Both Harrison and Sellers said that activism is still alive and well, only tactics have changed. Students and activists alike now use methods like lobbying and nonprofit work instead of sit-ins and protests.
“The example would be that politicians have discovered that the Internet is one of the ways you can actually communicate with the voters,” Sellers said, “And I think there are some Web sites now that are talking about an anti-war in Iraq position.”
Harrison said she doubts that the protest movement will ever come back the way it did in the 1960s.
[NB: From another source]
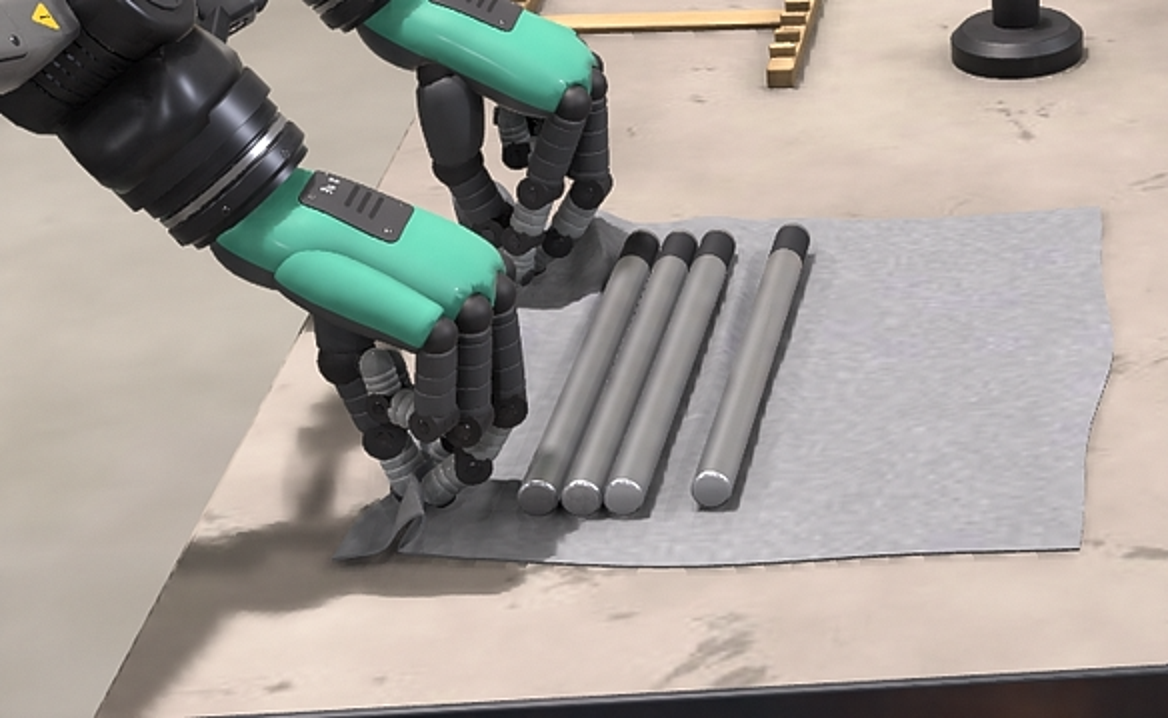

“It’s certainly possible. I think it is possible for lightning to strike twice, but I don’t see that happening, certainly not anywhere in the near future,” Harrison said. “ I think in order for that to happen, there would need to be an issue that so many people felt strongly about that they said enough is enough, we’re going to make something happen.”
However, Harrison said she sees college students working to fix injustices all the time, and that she doesn’t worry activism will ever die out.
“I would say to a person who says  ‘you know our youth don’t care, they’re just completely apathetic:’ you’re not looking!” Harrison said. “You’re not opening your eyes!”